Bahkan untuk sekadar membeli sebungkus
rokok saja banyak yang tidak mampu. Mungkin hanya PNS saja yang aman
perekonomiannya. Presiden kita, maaf kritik lagi, di awal-awal kepemimpinannya
sempat dicurhati warga waktu berkunjung ke Sumater soal harga kareta yang
terlalu murah. Namun saying sekali bung, presiden kita yang terhormat hanya
bilang, “kita tidak punya pabrik untuk mengelola karet dan harus dikelola di
luar negeri”. Kurang lebihnya demikian itu pernyataan beliau tempo hari, kalau
telinga saya tak salah dengar. Saya mengurut dada lagi.
Dalam bayangan saya
hanya satu, kemarin kakak saya terkapar tak mampu bangun dari tidurnya selepas
pulang bekerja akibat kelelahan yang sangat luar biasa. Artinya, saya ingin
berucap, pembangunan ekonomi sudah seharunya dimulai dari pedesaan. Caranya,
pemerintah memberdayakan potensi desa dan masyarakat tanpa harus melibatkan
pihak asing, diberdayakan secara mandiri saja.
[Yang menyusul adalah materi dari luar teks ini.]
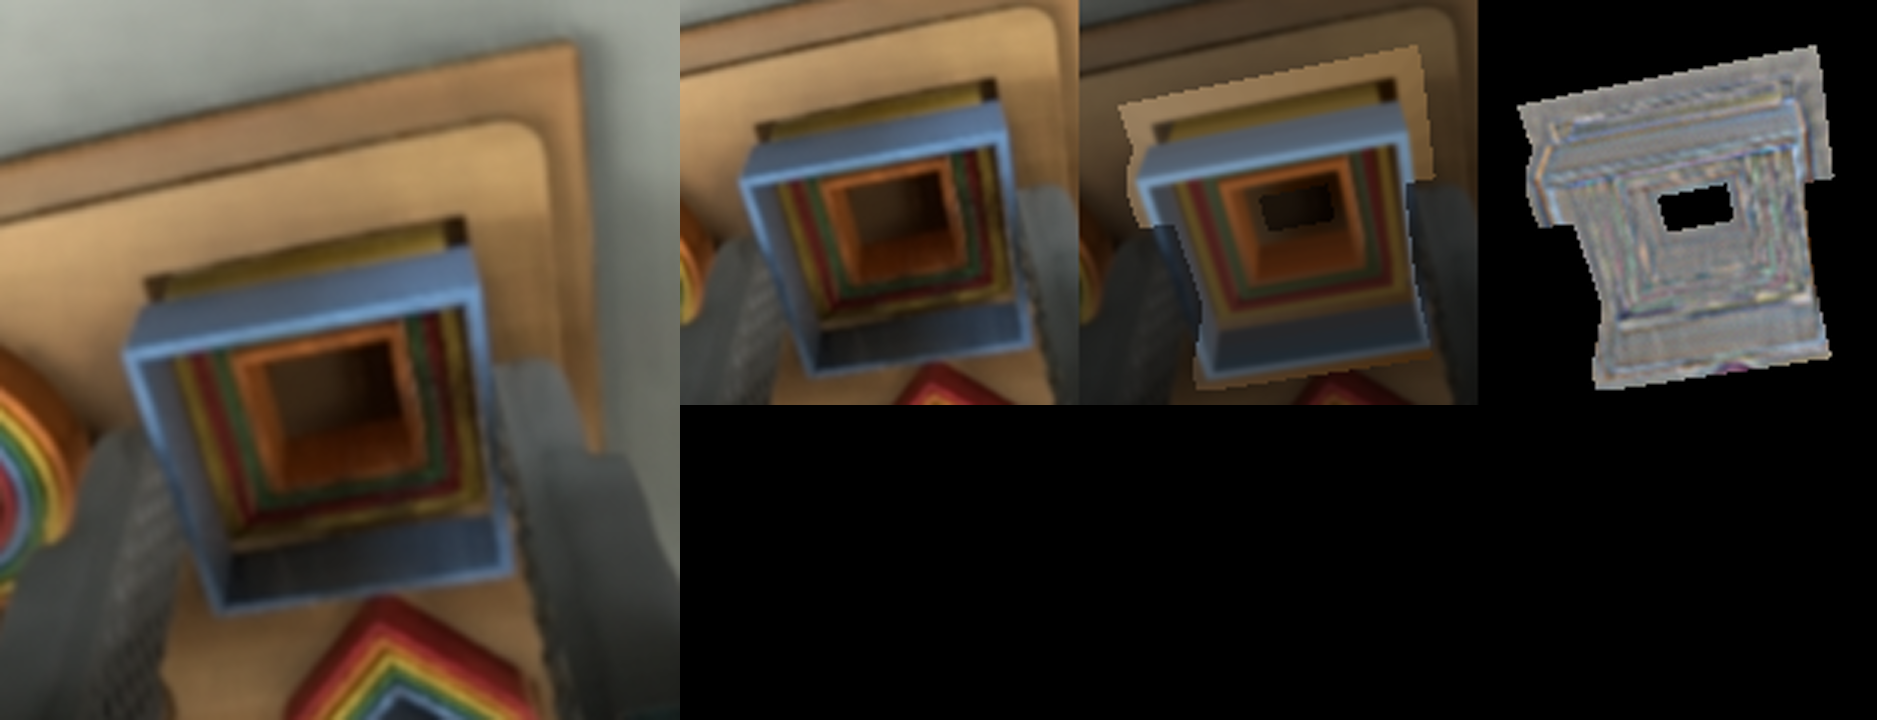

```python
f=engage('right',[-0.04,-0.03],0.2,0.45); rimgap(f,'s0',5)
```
Masyarakat tradisional tentu
lebih berpengalaman di desanya masing-masing, bahkan mereka lebih pintar dan
cerdas bagaimana mengelola dan memanfaatkan alam sehingga tidak terjadi
kerusakan.
Saya kembali mengurut dada. Warga Sokan, Kalbar kini memang tengah
pasrah. Meski hasil jerih payah mereka dihargai tak seberapa, mereka tetap
bekerja dan seseorang berucap tegar, “Ya, kita bersyukur saja karena karet
masih ada harganya walau cuma segitu”, ucapnya pasrah.